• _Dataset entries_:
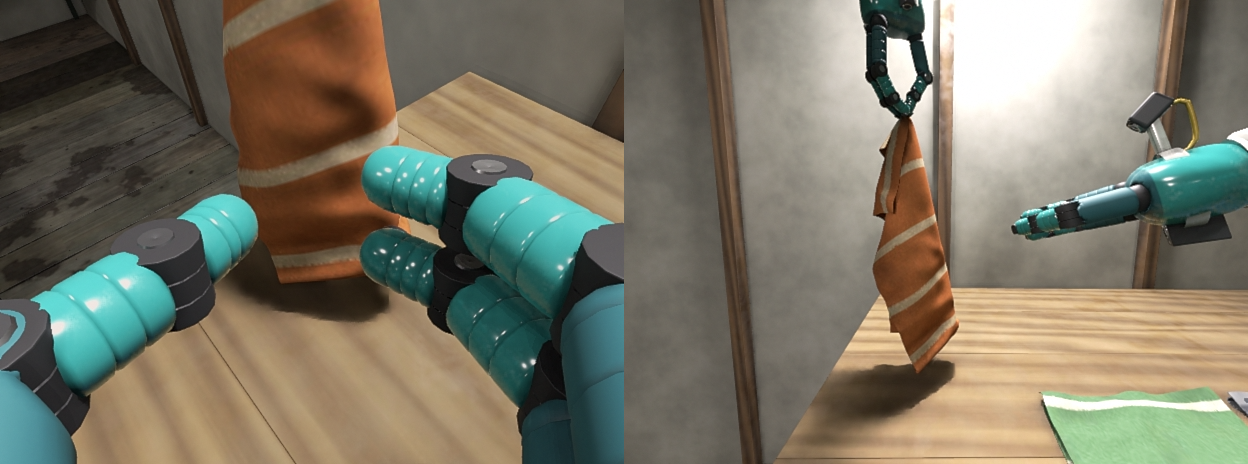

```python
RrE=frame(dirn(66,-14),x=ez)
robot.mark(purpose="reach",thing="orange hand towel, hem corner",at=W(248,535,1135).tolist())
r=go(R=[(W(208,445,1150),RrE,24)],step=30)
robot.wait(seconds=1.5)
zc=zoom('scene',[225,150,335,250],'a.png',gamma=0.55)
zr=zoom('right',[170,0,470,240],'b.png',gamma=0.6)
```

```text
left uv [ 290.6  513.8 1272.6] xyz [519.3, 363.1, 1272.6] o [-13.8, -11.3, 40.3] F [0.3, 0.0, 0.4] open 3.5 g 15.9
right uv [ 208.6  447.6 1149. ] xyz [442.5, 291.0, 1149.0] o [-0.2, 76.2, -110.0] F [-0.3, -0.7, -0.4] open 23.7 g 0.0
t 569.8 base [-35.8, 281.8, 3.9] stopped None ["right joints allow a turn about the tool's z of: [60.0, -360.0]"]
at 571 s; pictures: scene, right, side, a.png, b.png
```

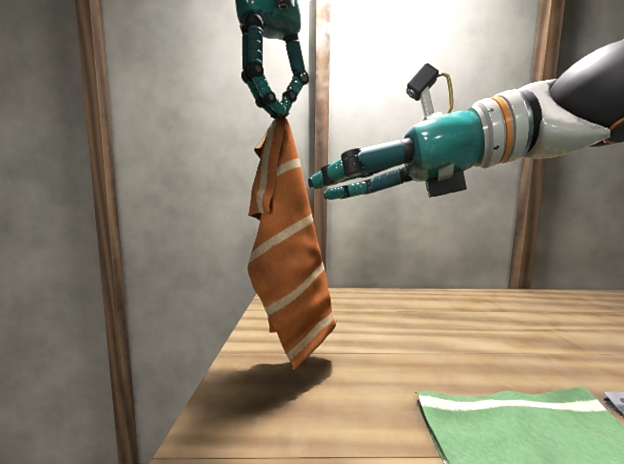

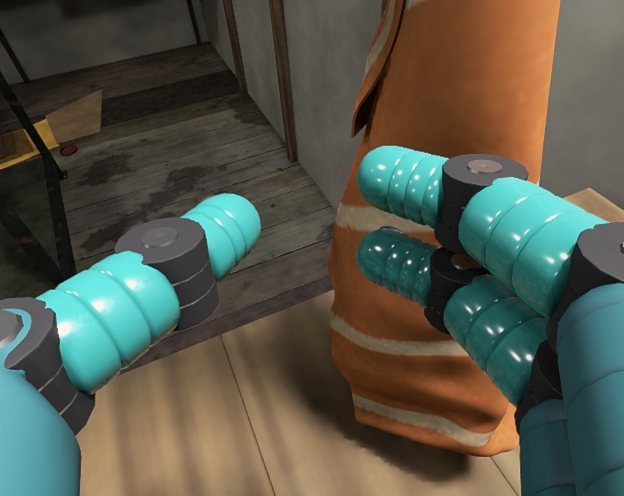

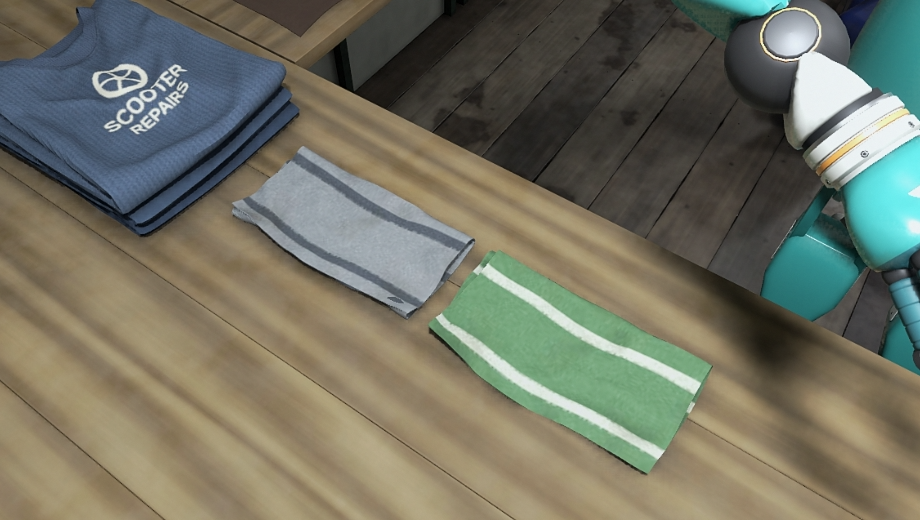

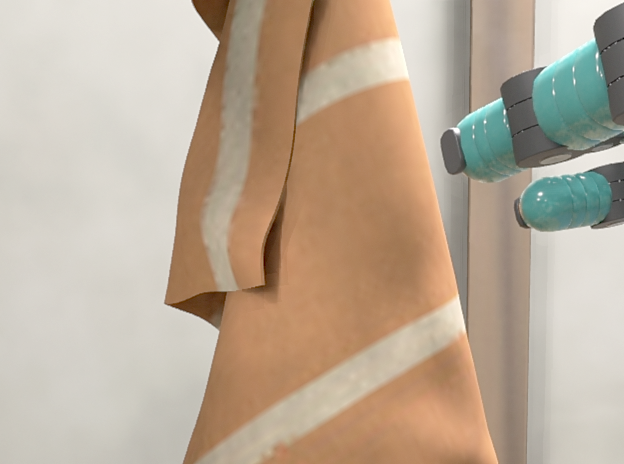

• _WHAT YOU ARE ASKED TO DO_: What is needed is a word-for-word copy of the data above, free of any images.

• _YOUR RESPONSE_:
```python
RrE=frame(dirn(66,-14),x=ez)
robot.mark(purpose="reach",thing="orange hand towel, hem corner",at=W(248,535,1135).tolist())
r=go(R=[(W(208,445,1150),RrE,24)],step=30)
robot.wait(seconds=1.5)
zc=zoom('scene',[225,150,335,250],'a.png',gamma=0.55)
zr=zoom('right',[170,0,470,240],'b.png',gamma=0.6)
```

```text
left uv [ 290.6  513.8 1272.6] xyz [519.3, 363.1, 1272.6] o [-13.8, -11.3, 40.3] F [0.3, 0.0, 0.4] open 3.5 g 15.9
right uv [ 208.6  447.6 1149. ] xyz [442.5, 291.0, 1149.0] o [-0.2, 76.2, -110.0] F [-0.3, -0.7, -0.4] open 23.7 g 0.0
t 569.8 base [-35.8, 281.8, 3.9] stopped None ["right joints allow a turn about the tool's z of: [60.0, -360.0]"]
at 571 s; pictures: scene, right, side, a.png, b.png
```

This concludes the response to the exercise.